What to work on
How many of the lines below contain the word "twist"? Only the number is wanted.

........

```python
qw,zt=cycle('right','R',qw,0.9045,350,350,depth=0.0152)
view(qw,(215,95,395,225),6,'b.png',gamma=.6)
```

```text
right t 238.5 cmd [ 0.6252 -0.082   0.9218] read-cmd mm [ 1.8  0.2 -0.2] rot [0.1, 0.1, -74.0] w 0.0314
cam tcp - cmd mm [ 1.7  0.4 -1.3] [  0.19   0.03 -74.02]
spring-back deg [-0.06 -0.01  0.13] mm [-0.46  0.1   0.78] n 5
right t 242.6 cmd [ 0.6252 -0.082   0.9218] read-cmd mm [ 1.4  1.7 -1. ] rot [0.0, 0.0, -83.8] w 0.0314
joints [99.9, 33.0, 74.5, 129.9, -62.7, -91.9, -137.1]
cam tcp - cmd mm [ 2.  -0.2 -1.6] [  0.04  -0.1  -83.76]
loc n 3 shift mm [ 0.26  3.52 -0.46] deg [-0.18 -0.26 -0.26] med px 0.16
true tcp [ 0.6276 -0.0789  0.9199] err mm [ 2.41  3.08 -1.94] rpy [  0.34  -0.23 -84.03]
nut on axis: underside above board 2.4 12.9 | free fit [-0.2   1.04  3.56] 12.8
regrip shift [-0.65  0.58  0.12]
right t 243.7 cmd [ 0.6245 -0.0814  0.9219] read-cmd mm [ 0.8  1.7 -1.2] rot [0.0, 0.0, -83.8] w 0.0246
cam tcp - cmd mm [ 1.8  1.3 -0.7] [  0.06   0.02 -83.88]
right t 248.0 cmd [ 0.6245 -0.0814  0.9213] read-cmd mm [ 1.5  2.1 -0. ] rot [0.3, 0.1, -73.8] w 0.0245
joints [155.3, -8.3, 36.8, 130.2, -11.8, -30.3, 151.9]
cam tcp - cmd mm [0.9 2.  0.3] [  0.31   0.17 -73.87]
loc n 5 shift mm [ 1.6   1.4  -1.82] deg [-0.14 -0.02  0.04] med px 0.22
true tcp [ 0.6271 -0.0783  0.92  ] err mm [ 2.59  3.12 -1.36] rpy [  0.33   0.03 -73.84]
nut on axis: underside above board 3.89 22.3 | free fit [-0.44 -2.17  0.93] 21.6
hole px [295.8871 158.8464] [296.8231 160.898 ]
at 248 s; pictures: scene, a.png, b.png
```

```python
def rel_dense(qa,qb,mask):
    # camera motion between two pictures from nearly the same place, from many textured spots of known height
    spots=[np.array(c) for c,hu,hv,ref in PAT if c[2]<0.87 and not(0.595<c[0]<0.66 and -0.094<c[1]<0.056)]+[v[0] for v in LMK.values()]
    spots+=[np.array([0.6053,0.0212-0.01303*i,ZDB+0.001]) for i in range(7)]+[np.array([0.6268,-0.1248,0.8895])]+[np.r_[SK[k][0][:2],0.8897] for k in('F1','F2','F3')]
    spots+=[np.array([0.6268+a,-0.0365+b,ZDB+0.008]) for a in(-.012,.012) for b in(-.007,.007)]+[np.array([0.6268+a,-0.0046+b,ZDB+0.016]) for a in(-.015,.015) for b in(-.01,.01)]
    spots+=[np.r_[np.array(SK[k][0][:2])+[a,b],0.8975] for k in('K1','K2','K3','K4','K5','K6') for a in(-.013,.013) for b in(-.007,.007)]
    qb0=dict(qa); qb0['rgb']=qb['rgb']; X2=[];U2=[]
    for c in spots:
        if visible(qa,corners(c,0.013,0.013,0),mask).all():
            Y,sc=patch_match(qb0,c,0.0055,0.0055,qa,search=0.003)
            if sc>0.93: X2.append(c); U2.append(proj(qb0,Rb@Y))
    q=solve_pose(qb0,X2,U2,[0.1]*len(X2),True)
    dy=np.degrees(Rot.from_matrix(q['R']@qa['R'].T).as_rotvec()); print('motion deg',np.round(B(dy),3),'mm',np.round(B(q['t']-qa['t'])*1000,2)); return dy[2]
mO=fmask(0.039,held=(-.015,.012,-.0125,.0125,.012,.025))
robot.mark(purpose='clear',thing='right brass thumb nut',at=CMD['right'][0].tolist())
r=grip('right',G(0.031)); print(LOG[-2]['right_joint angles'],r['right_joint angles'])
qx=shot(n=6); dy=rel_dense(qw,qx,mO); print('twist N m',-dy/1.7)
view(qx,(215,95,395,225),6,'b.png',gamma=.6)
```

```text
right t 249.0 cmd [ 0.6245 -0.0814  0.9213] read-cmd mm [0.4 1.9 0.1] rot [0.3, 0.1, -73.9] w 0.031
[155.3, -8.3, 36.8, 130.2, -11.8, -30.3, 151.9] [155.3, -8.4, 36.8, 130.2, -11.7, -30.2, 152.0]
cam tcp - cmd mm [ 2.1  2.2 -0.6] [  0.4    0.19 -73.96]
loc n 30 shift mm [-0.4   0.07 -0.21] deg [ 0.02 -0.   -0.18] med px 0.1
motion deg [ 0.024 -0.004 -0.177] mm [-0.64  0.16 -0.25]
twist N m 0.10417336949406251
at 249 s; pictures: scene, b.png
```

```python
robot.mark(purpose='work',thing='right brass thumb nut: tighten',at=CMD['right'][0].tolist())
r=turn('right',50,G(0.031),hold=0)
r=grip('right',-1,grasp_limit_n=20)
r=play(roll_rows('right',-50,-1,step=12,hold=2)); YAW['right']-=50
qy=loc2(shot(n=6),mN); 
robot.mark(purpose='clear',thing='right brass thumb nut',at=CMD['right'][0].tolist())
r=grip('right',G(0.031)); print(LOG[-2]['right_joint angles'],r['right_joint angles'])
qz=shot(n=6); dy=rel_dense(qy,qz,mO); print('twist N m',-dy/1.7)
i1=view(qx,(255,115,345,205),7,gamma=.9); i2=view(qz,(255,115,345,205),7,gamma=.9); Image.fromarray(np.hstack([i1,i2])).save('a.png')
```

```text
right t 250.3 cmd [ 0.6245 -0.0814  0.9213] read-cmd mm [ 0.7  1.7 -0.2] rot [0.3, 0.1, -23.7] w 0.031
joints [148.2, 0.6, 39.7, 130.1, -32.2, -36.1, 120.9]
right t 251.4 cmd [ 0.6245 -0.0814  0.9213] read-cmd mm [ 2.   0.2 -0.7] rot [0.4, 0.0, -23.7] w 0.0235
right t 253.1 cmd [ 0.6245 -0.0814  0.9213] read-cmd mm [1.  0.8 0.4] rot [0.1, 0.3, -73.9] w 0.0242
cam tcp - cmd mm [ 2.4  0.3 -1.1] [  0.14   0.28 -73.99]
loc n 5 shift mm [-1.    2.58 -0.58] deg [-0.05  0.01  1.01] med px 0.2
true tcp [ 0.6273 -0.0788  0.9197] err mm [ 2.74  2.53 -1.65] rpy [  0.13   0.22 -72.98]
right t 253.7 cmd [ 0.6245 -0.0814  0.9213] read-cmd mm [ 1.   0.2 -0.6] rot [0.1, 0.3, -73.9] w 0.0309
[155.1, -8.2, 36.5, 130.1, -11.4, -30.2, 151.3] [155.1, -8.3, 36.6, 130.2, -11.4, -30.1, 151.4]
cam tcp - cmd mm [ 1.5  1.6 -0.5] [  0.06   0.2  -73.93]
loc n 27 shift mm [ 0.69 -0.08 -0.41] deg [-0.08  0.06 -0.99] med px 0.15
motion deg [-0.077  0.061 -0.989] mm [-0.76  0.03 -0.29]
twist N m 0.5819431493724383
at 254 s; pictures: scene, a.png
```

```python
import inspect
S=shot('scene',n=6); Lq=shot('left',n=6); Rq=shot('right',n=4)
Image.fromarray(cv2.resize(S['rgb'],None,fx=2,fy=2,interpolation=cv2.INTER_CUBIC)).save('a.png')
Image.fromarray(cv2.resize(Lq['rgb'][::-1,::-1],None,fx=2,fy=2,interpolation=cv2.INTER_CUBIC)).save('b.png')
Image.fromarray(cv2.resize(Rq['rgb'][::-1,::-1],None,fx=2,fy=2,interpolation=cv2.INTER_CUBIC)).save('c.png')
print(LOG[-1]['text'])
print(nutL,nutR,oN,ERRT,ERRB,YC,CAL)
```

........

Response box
4